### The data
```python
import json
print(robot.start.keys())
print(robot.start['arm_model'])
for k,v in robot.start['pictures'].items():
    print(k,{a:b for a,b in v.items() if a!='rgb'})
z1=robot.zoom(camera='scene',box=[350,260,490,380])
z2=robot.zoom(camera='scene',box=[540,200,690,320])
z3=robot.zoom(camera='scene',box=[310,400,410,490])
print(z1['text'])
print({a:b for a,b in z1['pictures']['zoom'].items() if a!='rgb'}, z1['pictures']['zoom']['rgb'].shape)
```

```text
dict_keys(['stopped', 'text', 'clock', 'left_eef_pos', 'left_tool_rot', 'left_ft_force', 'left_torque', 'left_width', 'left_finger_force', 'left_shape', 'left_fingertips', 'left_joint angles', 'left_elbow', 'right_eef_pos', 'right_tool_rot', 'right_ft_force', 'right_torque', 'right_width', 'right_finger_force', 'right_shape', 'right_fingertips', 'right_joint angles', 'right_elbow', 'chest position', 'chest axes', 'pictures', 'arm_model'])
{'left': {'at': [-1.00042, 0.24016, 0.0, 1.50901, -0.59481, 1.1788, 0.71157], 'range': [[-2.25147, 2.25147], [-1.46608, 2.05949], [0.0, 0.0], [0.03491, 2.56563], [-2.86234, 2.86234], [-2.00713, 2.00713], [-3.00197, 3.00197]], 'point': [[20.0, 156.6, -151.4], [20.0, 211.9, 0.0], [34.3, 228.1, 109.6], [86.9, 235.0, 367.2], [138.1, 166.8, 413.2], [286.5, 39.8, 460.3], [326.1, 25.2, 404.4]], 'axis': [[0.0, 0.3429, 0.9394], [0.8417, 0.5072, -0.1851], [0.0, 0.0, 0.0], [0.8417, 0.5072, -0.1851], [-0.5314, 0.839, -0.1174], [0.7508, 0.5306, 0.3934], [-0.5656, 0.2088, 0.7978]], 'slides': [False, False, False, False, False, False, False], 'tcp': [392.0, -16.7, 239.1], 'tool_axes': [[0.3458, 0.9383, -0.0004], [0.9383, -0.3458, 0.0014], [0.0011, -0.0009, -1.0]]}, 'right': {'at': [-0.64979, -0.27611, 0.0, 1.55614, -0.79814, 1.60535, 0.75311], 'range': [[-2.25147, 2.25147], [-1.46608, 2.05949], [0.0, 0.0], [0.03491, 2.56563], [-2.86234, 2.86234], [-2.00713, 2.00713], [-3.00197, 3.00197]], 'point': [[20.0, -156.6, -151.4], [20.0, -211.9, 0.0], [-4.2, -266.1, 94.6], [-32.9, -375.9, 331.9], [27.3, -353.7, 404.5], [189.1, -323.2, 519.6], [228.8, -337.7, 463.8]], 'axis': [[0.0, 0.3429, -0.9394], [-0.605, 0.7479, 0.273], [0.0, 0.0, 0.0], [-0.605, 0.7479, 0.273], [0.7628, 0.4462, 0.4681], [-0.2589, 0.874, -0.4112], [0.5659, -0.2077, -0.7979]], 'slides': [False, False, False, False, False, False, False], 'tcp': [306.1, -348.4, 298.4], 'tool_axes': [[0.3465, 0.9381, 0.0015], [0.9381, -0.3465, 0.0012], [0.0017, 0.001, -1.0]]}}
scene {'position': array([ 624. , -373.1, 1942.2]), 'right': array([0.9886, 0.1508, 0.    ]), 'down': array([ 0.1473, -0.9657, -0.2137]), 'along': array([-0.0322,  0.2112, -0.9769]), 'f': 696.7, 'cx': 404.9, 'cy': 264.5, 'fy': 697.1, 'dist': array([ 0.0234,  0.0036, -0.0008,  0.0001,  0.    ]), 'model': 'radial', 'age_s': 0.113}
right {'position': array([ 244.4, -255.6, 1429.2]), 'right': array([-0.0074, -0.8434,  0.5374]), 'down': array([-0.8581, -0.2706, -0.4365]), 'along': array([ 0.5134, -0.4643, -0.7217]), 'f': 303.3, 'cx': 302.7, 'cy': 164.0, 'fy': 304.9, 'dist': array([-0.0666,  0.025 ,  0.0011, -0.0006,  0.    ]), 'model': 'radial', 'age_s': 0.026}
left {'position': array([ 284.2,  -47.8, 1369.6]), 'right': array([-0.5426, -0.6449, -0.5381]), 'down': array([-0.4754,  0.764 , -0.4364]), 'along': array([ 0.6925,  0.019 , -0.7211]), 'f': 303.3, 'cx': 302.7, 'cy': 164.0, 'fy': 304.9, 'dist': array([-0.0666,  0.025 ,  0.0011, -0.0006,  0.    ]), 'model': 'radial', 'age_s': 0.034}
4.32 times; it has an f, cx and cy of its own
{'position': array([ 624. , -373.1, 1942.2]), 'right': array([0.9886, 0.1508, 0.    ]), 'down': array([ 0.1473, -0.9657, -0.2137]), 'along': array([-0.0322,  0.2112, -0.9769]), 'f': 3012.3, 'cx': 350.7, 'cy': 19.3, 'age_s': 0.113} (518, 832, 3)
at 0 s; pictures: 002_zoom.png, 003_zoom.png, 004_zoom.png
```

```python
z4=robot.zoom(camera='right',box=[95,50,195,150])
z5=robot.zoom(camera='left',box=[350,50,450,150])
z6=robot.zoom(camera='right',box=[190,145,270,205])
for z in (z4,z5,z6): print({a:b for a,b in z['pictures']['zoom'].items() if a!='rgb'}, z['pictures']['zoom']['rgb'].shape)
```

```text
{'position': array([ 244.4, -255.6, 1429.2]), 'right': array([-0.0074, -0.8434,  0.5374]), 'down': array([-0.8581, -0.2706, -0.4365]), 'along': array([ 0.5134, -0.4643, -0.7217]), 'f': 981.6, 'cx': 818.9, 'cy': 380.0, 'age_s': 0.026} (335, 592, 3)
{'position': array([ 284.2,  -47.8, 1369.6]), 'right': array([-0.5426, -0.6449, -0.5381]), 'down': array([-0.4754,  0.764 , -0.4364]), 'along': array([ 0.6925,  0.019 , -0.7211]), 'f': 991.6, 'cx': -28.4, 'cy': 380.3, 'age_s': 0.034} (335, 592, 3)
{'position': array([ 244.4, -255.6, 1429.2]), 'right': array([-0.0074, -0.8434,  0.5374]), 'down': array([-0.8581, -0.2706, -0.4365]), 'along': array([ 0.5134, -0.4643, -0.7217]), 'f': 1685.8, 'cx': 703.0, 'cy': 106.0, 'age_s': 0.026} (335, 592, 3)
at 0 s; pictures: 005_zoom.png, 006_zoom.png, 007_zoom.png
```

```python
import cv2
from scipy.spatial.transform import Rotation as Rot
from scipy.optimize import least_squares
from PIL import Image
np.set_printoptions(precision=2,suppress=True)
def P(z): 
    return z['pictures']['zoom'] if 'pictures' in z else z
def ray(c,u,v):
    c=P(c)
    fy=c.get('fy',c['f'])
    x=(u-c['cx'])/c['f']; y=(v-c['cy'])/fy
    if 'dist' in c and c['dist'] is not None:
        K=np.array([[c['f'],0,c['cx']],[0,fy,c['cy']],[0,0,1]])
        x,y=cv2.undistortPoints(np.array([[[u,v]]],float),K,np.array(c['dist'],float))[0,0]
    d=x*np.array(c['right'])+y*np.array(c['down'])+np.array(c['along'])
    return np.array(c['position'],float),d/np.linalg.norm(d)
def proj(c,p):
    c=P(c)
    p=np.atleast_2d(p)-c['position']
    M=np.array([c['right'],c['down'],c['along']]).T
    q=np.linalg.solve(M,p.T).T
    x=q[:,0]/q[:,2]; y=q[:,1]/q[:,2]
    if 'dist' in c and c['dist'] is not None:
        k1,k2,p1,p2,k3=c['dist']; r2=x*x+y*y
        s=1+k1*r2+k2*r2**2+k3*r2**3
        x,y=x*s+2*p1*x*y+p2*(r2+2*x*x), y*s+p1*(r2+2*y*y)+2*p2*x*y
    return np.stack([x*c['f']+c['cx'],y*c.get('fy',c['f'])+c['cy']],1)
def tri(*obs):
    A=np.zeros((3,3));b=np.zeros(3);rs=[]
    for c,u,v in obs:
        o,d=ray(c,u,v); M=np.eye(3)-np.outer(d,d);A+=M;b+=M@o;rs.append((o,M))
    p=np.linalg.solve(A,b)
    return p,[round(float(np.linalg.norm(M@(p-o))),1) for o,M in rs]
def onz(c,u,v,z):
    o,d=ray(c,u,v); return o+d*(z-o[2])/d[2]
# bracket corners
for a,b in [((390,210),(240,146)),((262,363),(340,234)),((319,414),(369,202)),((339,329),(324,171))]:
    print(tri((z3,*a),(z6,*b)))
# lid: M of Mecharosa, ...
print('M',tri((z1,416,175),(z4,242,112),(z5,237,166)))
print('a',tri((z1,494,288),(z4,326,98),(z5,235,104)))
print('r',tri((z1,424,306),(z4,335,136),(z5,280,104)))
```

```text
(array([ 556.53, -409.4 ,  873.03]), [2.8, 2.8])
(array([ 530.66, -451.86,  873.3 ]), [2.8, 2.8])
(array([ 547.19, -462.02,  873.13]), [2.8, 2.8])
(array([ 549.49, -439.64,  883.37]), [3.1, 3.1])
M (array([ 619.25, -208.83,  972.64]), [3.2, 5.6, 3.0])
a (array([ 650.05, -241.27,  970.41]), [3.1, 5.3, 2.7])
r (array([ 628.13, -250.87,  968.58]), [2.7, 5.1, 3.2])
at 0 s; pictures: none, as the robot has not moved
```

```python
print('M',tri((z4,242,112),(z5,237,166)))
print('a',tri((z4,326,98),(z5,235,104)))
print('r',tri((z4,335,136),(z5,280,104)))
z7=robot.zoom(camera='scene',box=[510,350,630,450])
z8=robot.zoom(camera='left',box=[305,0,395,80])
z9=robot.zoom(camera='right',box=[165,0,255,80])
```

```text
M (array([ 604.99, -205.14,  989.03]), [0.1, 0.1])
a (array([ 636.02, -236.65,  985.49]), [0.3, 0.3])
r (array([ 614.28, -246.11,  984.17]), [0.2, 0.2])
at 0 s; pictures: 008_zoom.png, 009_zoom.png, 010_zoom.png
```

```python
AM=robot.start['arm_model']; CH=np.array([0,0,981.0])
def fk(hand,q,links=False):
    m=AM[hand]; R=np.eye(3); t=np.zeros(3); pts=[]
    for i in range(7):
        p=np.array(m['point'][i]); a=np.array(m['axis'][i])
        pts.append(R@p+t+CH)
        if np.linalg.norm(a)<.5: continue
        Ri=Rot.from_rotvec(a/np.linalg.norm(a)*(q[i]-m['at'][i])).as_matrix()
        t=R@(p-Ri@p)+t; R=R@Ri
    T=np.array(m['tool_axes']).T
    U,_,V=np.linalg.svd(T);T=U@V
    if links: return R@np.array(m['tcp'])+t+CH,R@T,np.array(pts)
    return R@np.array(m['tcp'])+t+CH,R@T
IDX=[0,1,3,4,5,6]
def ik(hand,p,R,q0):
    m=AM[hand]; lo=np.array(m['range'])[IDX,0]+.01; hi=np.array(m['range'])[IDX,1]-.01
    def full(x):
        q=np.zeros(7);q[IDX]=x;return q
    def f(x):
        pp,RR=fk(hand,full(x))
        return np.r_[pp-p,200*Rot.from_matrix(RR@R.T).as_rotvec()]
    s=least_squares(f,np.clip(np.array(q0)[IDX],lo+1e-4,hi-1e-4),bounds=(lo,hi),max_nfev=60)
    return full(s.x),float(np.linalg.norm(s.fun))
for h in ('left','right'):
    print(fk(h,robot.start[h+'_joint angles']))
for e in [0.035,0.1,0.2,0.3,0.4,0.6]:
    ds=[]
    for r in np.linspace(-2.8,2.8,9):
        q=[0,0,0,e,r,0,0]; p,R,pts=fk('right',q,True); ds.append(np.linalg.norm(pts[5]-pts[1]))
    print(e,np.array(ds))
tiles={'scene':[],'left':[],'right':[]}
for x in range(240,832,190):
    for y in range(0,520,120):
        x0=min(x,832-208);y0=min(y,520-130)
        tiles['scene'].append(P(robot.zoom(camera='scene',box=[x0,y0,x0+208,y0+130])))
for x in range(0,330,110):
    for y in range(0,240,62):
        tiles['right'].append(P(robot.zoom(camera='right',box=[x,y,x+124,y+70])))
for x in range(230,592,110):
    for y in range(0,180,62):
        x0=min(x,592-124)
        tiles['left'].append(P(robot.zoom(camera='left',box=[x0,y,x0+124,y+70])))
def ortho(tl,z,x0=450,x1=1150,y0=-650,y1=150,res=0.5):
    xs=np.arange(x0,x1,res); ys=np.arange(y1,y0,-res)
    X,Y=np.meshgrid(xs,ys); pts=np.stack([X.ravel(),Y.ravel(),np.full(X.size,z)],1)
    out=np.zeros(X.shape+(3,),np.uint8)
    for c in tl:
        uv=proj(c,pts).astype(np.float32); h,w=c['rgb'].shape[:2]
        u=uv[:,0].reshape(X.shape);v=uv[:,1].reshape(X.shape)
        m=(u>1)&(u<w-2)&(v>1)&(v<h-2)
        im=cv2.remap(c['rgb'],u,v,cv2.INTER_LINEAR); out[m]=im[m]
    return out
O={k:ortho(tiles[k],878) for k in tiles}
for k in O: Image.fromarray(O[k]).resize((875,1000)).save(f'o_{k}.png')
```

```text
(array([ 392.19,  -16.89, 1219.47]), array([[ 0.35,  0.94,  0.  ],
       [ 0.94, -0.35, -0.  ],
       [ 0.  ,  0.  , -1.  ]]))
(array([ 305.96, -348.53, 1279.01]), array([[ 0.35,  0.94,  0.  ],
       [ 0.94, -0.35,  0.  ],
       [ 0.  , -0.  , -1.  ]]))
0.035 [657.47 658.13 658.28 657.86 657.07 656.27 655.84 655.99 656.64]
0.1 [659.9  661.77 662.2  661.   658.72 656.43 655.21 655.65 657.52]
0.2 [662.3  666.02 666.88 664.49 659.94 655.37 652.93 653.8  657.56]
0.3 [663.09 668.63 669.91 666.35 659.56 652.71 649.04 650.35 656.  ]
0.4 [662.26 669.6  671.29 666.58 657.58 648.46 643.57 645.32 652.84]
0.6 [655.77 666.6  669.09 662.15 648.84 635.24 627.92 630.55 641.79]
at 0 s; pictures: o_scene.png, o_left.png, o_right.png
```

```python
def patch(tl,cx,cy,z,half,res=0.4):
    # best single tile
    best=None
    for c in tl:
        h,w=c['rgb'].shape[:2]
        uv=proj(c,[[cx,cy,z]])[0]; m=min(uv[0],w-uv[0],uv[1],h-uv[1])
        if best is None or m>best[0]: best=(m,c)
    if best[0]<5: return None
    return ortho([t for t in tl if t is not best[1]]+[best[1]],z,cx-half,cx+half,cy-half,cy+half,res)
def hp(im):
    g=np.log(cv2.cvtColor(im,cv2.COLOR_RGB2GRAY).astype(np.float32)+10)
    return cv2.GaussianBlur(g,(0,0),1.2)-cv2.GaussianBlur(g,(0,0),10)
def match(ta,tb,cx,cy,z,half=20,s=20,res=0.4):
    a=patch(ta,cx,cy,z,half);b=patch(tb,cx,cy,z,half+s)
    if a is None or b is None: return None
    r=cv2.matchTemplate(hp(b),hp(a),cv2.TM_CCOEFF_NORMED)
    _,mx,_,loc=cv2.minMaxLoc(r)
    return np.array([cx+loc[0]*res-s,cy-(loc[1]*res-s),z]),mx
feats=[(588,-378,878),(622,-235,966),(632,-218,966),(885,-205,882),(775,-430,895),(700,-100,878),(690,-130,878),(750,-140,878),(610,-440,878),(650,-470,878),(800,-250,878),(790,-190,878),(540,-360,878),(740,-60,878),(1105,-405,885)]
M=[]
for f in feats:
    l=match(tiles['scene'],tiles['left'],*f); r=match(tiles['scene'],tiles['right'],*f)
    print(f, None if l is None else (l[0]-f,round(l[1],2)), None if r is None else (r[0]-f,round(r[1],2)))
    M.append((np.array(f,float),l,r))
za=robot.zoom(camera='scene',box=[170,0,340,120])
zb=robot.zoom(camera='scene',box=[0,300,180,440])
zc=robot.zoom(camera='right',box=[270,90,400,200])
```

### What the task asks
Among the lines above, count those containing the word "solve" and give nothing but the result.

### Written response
2